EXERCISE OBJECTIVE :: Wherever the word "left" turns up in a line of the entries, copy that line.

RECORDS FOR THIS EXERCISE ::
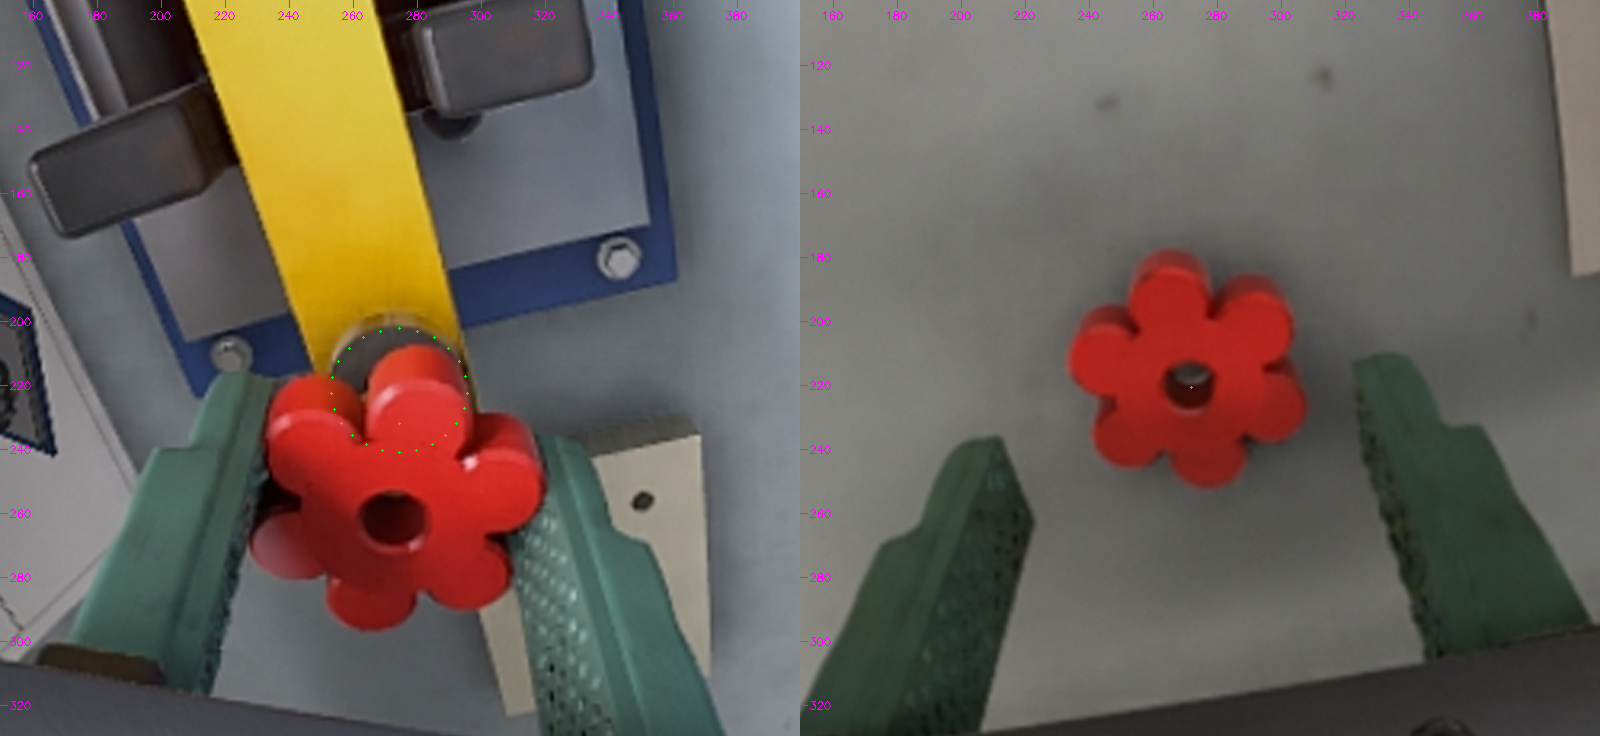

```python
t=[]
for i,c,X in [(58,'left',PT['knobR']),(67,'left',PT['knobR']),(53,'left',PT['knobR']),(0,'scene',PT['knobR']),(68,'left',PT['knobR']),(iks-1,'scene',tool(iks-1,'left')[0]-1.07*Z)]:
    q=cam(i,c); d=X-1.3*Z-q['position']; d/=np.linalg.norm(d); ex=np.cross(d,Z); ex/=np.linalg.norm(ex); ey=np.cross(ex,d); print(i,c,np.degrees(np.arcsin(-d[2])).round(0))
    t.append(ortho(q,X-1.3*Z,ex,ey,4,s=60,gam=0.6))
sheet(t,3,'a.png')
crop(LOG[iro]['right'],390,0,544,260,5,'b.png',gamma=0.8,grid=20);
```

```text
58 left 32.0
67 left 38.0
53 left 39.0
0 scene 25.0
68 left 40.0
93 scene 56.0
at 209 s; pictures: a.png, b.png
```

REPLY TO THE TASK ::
for i,c,X in [(58,'left',PT['knobR']),(67,'left',PT['knobR']),(53,'left',PT['knobR']),(0,'scene',PT['knobR']),(68,'left',PT['knobR']),(iks-1,'scene',tool(iks-1,'left')[0]-1.07*Z)]:
58 left 32.0
67 left 38.0
53 left 39.0
68 left 40.0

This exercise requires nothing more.